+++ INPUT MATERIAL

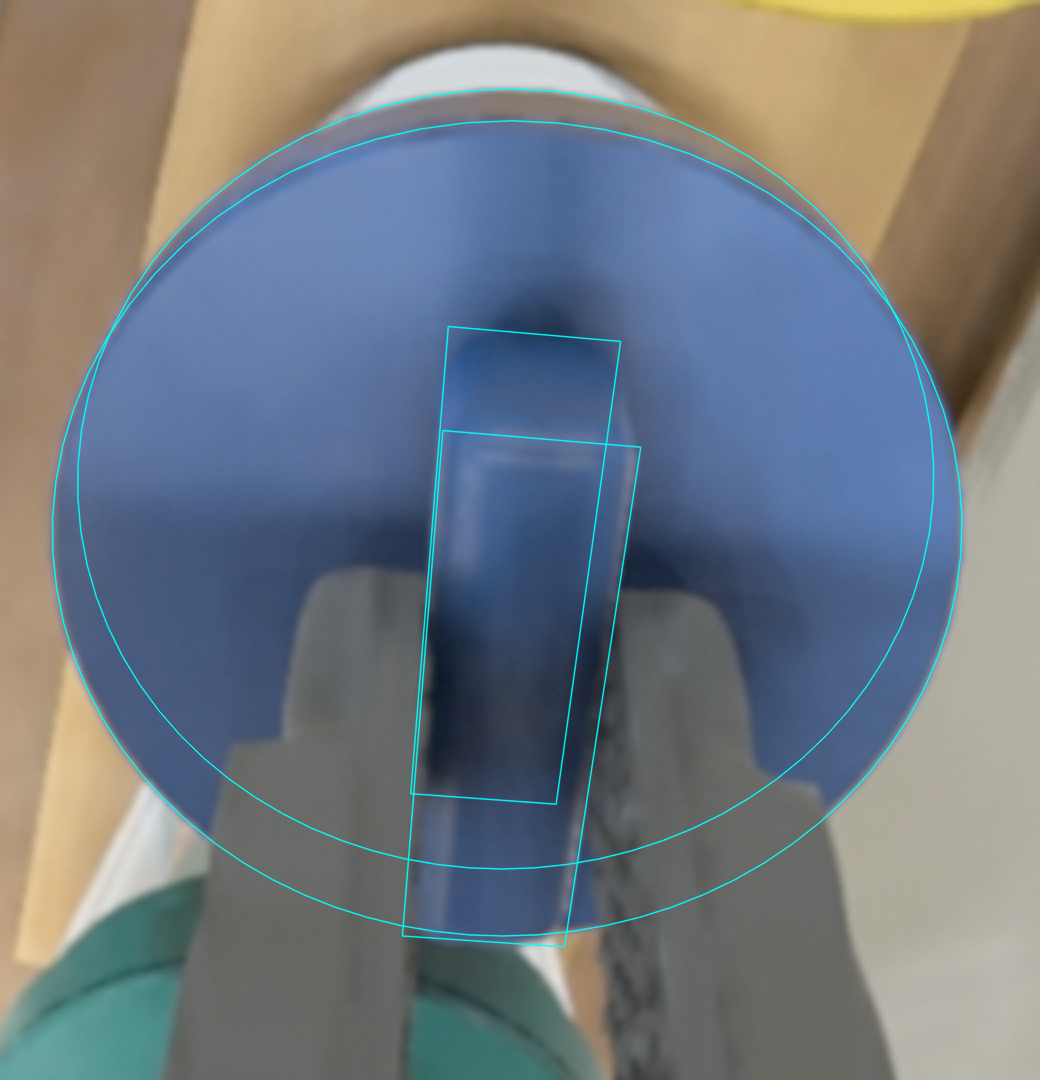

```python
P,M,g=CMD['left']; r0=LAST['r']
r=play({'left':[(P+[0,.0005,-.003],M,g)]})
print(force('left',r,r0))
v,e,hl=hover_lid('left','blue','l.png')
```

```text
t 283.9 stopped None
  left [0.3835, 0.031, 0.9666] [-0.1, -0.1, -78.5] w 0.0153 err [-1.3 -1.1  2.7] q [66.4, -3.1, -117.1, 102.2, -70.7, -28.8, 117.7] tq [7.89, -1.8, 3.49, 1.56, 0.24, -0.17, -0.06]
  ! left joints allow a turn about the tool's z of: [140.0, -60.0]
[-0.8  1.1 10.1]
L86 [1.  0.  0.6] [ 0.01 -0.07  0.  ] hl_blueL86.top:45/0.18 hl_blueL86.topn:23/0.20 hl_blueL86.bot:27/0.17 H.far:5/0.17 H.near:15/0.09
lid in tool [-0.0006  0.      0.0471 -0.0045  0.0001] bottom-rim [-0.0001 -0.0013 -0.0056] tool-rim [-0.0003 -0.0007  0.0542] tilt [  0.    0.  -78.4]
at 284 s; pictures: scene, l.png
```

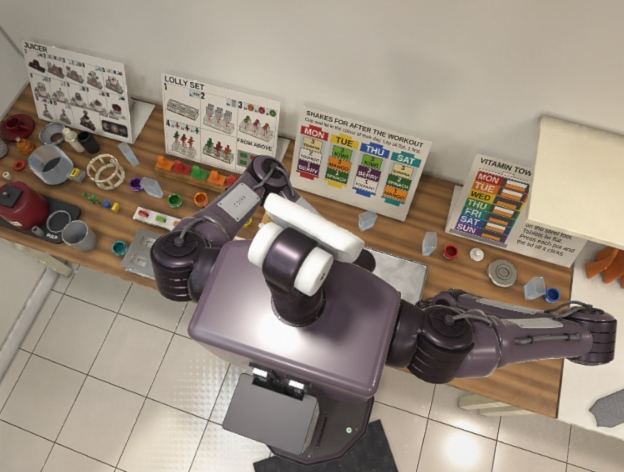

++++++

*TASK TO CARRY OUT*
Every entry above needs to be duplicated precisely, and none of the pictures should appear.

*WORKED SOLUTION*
```python
P,M,g=CMD['left']; r0=LAST['r']
r=play({'left':[(P+[0,.0005,-.003],M,g)]})
print(force('left',r,r0))
v,e,hl=hover_lid('left','blue','l.png')
```

```text
t 283.9 stopped None
  left [0.3835, 0.031, 0.9666] [-0.1, -0.1, -78.5] w 0.0153 err [-1.3 -1.1  2.7] q [66.4, -3.1, -117.1, 102.2, -70.7, -28.8, 117.7] tq [7.89, -1.8, 3.49, 1.56, 0.24, -0.17, -0.06]
  ! left joints allow a turn about the tool's z of: [140.0, -60.0]
[-0.8  1.1 10.1]
L86 [1.  0.  0.6] [ 0.01 -0.07  0.  ] hl_blueL86.top:45/0.18 hl_blueL86.topn:23/0.20 hl_blueL86.bot:27/0.17 H.far:5/0.17 H.near:15/0.09
lid in tool [-0.0006  0.      0.0471 -0.0045  0.0001] bottom-rim [-0.0001 -0.0013 -0.0056] tool-rim [-0.0003 -0.0007  0.0542] tilt [  0.    0.  -78.4]
at 284 s; pictures: scene, l.png
```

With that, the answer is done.